Beberapa kali seminggu sejak revolusi Ukraina 2014, pria berusia 33 tahun itu mengenakan rompi visibilitas tinggi dan menyeret tangga di sekitar kota, merobohkan rambu jalan Rusia yang berlebihan seperti “Jalan Moskow.”
“Inisiatif semacam ini harus datang dari masyarakat sendiri,” katanya kepada AFP sebelum pergi dengan seorang teman untuk membuka tiga plakat di Moscow Street.
Di Kiev, yang terkenal dengan jalannya yang panjang, tim terkadang menghabiskan sepanjang hari di jalanan kota yang “tidak dapat dipercaya”.

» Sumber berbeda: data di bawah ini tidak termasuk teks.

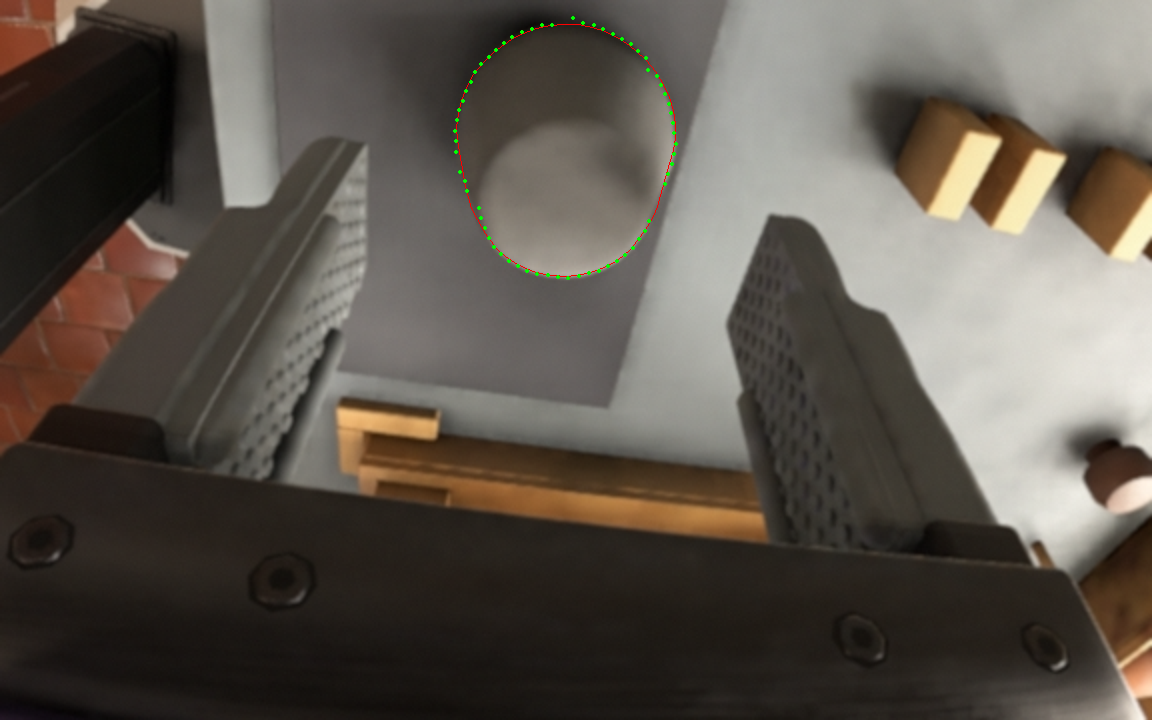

Balai Kota Kyiv baru-baru ini memilih untuk mengganti nama 142 jalan yang mengandung referensi ke Rusia. 345 jalan lainnya menunggu nasib yang sama.

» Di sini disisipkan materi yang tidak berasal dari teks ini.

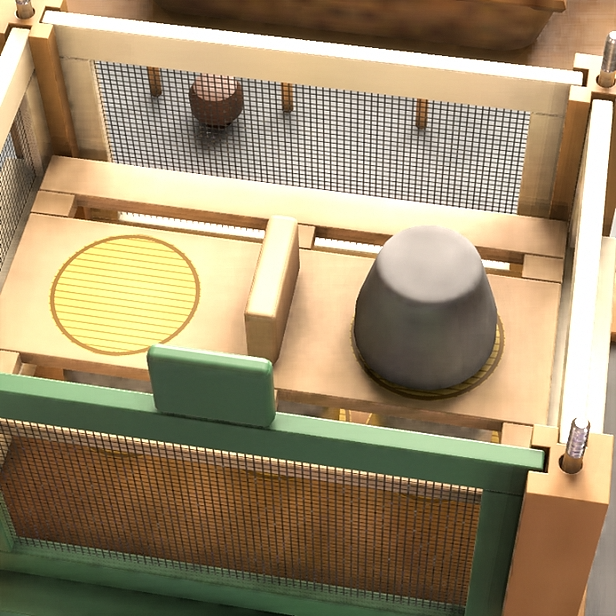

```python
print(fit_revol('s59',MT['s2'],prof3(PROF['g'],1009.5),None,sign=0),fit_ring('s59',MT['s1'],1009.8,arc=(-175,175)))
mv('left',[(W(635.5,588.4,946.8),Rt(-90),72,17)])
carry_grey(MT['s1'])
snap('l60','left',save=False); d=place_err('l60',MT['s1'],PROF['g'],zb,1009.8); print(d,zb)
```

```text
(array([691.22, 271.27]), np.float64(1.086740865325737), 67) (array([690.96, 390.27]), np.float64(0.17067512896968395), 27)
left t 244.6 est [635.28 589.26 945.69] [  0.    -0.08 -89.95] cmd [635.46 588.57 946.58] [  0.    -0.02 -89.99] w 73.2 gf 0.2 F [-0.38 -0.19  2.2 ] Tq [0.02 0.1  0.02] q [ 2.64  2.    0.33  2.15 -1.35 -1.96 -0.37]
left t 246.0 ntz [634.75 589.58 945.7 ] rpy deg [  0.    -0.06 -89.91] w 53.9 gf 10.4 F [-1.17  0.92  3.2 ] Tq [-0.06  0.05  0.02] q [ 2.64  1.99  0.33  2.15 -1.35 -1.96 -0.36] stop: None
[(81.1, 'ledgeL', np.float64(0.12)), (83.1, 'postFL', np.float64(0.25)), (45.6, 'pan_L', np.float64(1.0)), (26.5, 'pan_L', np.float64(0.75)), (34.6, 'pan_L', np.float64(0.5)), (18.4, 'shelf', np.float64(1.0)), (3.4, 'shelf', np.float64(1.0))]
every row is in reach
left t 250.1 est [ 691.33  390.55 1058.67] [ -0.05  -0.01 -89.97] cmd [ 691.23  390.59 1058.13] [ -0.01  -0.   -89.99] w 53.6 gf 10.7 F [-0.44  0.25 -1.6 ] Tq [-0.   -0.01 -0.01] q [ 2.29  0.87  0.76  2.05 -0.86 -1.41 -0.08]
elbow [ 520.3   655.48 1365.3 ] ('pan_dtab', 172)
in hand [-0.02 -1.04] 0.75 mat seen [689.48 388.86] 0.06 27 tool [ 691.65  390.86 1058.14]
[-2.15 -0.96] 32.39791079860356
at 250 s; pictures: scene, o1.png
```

Jalan yang sebelumnya dikenal sebagai “Moskow” sekarang menghormati pangeran Ostrozky, sebuah dinasti politisi Ukraina abad ke-16.
Di Universitas Shevchenko – yang dirusak oleh rudal Rusia baru-baru ini – manajemen menurunkan plakat untuk menghormati Bulgakov, yang belajar di sana seratus tahun yang lalu, Agustus lalu.
Oleksandr Bondarenko, yang mengepalai departemen studi Slavia, mengatakan tindakan itu “dapat dimengerti” karena plakat tersebut dapat menyinggung perasaan orang yang lewat yang kehilangan orang yang dicintai dalam perang.
Kurikulum sekolah Ukraina tidak lagi memasukkan kursus bahasa Rusia, atau karya penulis Rusia. Sebaliknya, kursus baru tentang perang dengan Rusia ditambahkan.
Sejarah Uni Soviet kini juga dihadirkan melalui prisma imperialisme.
Fakultas Bondarenko tidak menerima mahasiswa baru Rusia tahun ini karena program sastra dan bahasa saat ini sedang disesuaikan.
“Kursus perang informasi sekarang menjadi inti dari kurikulum,” kata Bondarenko.
“Dalam perang hibrida, seperti ini, Anda harus mempelajari bahasa musuh untuk mengenalnya dengan baik. Penerjemah yang berkualitas akan sangat dibutuhkan di pengadilan kejahatan perang.”